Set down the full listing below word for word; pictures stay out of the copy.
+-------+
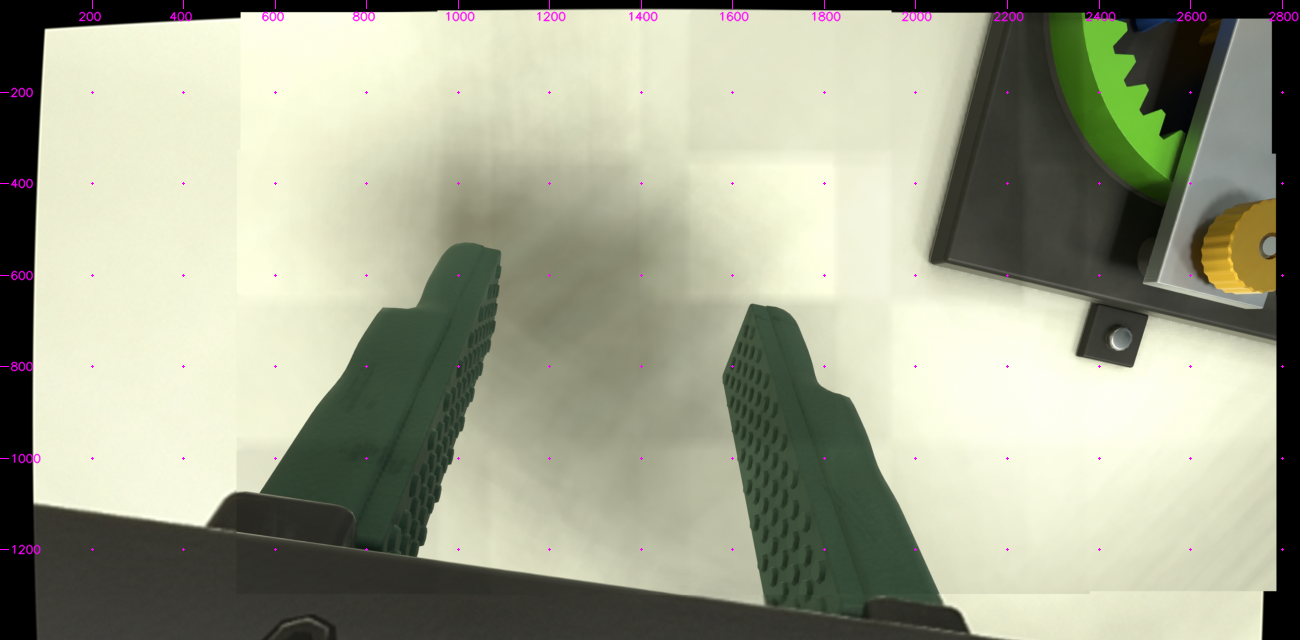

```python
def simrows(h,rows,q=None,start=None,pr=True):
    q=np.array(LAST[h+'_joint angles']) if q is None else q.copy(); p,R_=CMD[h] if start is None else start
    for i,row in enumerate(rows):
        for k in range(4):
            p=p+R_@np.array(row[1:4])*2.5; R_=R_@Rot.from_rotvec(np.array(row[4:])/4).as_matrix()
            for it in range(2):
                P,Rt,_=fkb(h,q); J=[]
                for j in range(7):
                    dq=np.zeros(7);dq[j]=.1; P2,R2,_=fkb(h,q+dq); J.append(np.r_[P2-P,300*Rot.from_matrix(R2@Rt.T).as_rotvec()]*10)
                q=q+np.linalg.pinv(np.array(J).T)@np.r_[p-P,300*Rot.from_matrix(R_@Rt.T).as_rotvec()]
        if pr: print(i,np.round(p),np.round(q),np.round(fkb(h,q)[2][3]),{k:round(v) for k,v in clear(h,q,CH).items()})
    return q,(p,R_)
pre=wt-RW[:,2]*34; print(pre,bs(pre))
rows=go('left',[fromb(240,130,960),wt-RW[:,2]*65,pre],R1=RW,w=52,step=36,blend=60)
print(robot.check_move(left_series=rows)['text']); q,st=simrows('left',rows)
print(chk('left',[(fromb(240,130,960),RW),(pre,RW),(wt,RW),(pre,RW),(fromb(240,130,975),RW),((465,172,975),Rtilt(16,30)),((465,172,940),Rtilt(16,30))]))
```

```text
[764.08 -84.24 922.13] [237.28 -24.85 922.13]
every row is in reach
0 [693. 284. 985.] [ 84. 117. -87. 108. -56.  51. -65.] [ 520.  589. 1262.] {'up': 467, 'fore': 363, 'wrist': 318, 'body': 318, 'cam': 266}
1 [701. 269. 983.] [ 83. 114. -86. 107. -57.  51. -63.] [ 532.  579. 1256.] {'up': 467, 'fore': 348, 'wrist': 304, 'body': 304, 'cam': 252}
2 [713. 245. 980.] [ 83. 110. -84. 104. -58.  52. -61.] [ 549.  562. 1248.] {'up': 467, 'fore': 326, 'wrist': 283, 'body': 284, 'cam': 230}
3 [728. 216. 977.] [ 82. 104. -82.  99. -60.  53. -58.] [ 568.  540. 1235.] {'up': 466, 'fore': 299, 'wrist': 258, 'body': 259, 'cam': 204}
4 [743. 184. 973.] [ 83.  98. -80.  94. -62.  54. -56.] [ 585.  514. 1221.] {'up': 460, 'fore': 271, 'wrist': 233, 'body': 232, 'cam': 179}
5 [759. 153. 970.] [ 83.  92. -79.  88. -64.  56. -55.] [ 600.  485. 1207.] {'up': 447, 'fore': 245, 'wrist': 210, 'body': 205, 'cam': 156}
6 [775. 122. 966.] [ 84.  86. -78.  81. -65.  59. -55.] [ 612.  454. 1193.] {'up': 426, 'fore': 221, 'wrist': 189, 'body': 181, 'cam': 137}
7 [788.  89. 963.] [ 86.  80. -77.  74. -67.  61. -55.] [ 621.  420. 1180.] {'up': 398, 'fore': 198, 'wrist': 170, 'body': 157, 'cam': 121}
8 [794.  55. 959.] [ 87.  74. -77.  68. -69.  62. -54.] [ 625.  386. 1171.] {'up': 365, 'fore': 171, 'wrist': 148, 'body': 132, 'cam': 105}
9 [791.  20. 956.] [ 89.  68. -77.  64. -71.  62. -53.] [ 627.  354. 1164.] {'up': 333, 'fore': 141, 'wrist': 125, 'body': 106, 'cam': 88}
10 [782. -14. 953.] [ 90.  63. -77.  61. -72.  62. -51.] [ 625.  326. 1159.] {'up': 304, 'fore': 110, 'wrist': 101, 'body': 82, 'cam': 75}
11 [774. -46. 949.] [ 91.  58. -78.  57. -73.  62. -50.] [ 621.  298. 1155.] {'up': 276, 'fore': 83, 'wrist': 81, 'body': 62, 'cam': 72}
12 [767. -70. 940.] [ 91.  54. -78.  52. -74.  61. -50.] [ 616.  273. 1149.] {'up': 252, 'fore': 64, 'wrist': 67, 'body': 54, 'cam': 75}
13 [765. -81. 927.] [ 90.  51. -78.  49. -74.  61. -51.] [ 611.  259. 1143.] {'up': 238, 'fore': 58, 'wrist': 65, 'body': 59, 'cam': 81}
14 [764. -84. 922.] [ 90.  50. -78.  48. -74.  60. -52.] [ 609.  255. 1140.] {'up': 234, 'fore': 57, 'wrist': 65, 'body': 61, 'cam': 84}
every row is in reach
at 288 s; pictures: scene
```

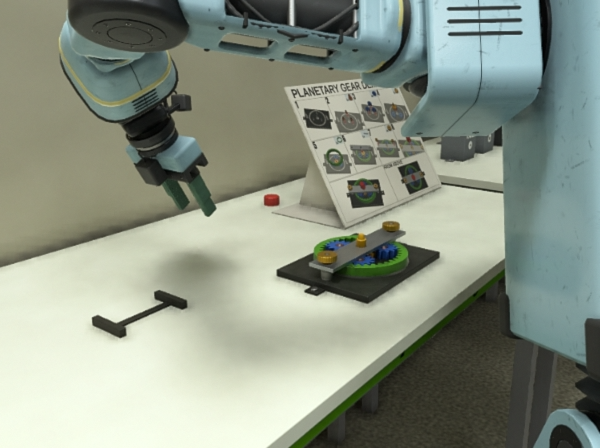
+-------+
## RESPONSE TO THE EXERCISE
```python
def simrows(h,rows,q=None,start=None,pr=True):
    q=np.array(LAST[h+'_joint angles']) if q is None else q.copy(); p,R_=CMD[h] if start is None else start
    for i,row in enumerate(rows):
        for k in range(4):
            p=p+R_@np.array(row[1:4])*2.5; R_=R_@Rot.from_rotvec(np.array(row[4:])/4).as_matrix()
            for it in range(2):
                P,Rt,_=fkb(h,q); J=[]
                for j in range(7):
                    dq=np.zeros(7);dq[j]=.1; P2,R2,_=fkb(h,q+dq); J.append(np.r_[P2-P,300*Rot.from_matrix(R2@Rt.T).as_rotvec()]*10)
                q=q+np.linalg.pinv(np.array(J).T)@np.r_[p-P,300*Rot.from_matrix(R_@Rt.T).as_rotvec()]
        if pr: print(i,np.round(p),np.round(q),np.round(fkb(h,q)[2][3]),{k:round(v) for k,v in clear(h,q,CH).items()})
    return q,(p,R_)
pre=wt-RW[:,2]*34; print(pre,bs(pre))
rows=go('left',[fromb(240,130,960),wt-RW[:,2]*65,pre],R1=RW,w=52,step=36,blend=60)
print(robot.check_move(left_series=rows)['text']); q,st=simrows('left',rows)
print(chk('left',[(fromb(240,130,960),RW),(pre,RW),(wt,RW),(pre,RW),(fromb(240,130,975),RW),((465,172,975),Rtilt(16,30)),((465,172,940),Rtilt(16,30))]))
```

```text
[764.08 -84.24 922.13] [237.28 -24.85 922.13]
every row is in reach
0 [693. 284. 985.] [ 84. 117. -87. 108. -56.  51. -65.] [ 520.  589. 1262.] {'up': 467, 'fore': 363, 'wrist': 318, 'body': 318, 'cam': 266}
1 [701. 269. 983.] [ 83. 114. -86. 107. -57.  51. -63.] [ 532.  579. 1256.] {'up': 467, 'fore': 348, 'wrist': 304, 'body': 304, 'cam': 252}
2 [713. 245. 980.] [ 83. 110. -84. 104. -58.  52. -61.] [ 549.  562. 1248.] {'up': 467, 'fore': 326, 'wrist': 283, 'body': 284, 'cam': 230}
3 [728. 216. 977.] [ 82. 104. -82.  99. -60.  53. -58.] [ 568.  540. 1235.] {'up': 466, 'fore': 299, 'wrist': 258, 'body': 259, 'cam': 204}
4 [743. 184. 973.] [ 83.  98. -80.  94. -62.  54. -56.] [ 585.  514. 1221.] {'up': 460, 'fore': 271, 'wrist': 233, 'body': 232, 'cam': 179}
5 [759. 153. 970.] [ 83.  92. -79.  88. -64.  56. -55.] [ 600.  485. 1207.] {'up': 447, 'fore': 245, 'wrist': 210, 'body': 205, 'cam': 156}
6 [775. 122. 966.] [ 84.  86. -78.  81. -65.  59. -55.] [ 612.  454. 1193.] {'up': 426, 'fore': 221, 'wrist': 189, 'body': 181, 'cam': 137}
7 [788.  89. 963.] [ 86.  80. -77.  74. -67.  61. -55.] [ 621.  420. 1180.] {'up': 398, 'fore': 198, 'wrist': 170, 'body': 157, 'cam': 121}
8 [794.  55. 959.] [ 87.  74. -77.  68. -69.  62. -54.] [ 625.  386. 1171.] {'up': 365, 'fore': 171, 'wrist': 148, 'body': 132, 'cam': 105}
9 [791.  20. 956.] [ 89.  68. -77.  64. -71.  62. -53.] [ 627.  354. 1164.] {'up': 333, 'fore': 141, 'wrist': 125, 'body': 106, 'cam': 88}
10 [782. -14. 953.] [ 90.  63. -77.  61. -72.  62. -51.] [ 625.  326. 1159.] {'up': 304, 'fore': 110, 'wrist': 101, 'body': 82, 'cam': 75}
11 [774. -46. 949.] [ 91.  58. -78.  57. -73.  62. -50.] [ 621.  298. 1155.] {'up': 276, 'fore': 83, 'wrist': 81, 'body': 62, 'cam': 72}
12 [767. -70. 940.] [ 91.  54. -78.  52. -74.  61. -50.] [ 616.  273. 1149.] {'up': 252, 'fore': 64, 'wrist': 67, 'body': 54, 'cam': 75}
13 [765. -81. 927.] [ 90.  51. -78.  49. -74.  61. -51.] [ 611.  259. 1143.] {'up': 238, 'fore': 58, 'wrist': 65, 'body': 59, 'cam': 81}
14 [764. -84. 922.] [ 90.  50. -78.  48. -74.  60. -52.] [ 609.  255. 1140.] {'up': 234, 'fore': 57, 'wrist': 65, 'body': 61, 'cam': 84}
every row is in reach
at 288 s; pictures: scene
```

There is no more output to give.